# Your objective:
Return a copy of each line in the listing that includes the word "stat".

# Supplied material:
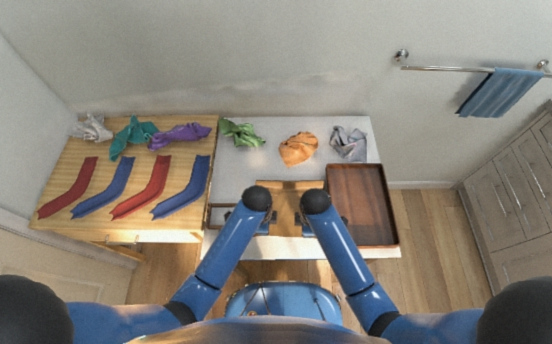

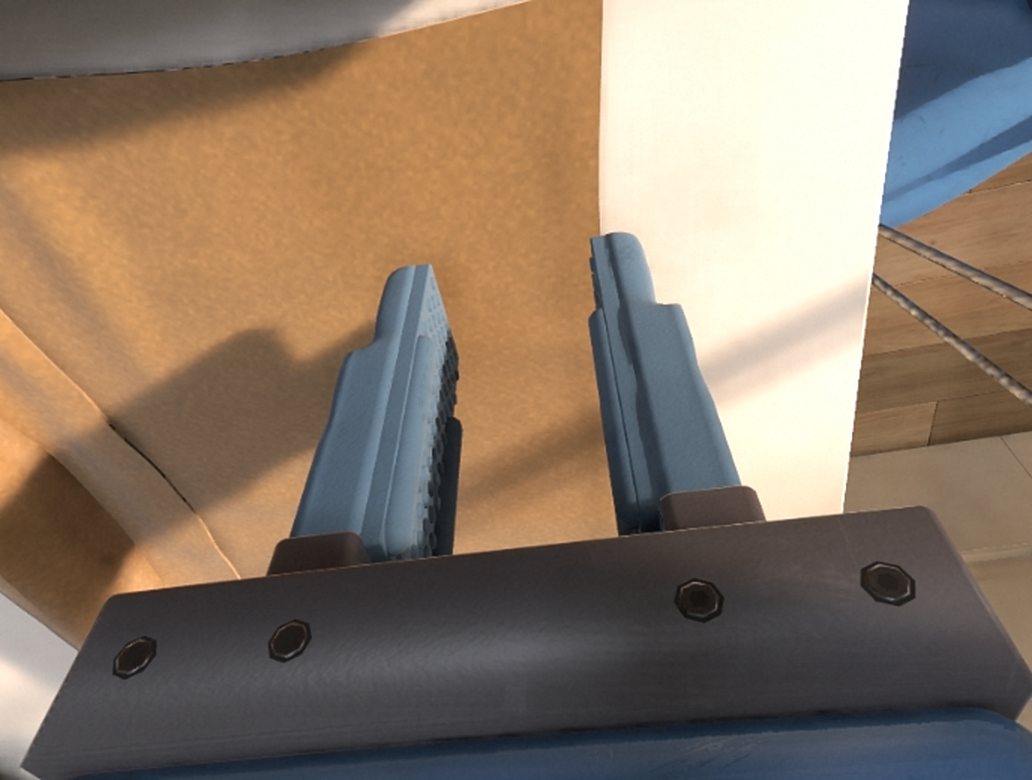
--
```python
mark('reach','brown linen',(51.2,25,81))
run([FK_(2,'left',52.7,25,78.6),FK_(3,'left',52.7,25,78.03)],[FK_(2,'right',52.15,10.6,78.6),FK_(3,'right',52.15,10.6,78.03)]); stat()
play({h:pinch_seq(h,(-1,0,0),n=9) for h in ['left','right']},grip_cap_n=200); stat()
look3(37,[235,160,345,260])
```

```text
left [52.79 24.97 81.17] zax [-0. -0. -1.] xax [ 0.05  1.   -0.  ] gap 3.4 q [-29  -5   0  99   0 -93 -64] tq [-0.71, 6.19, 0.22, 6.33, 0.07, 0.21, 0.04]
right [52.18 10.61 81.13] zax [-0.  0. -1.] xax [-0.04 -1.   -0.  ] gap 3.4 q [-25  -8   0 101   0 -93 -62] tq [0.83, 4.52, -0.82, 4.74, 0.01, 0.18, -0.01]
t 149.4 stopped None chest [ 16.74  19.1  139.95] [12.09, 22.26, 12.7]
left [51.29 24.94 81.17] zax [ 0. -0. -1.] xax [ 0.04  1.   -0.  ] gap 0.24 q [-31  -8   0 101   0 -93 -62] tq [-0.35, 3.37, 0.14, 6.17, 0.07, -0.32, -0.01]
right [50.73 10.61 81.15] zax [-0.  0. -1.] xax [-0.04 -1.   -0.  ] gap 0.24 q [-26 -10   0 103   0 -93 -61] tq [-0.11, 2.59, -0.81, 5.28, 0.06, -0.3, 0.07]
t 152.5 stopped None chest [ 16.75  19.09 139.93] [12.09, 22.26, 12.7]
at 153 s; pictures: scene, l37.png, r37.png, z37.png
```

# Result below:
run([FK_(2,'left',52.7,25,78.6),FK_(3,'left',52.7,25,78.03)],[FK_(2,'right',52.15,10.6,78.6),FK_(3,'right',52.15,10.6,78.03)]); stat()
play({h:pinch_seq(h,(-1,0,0),n=9) for h in ['left','right']},grip_cap_n=200); stat()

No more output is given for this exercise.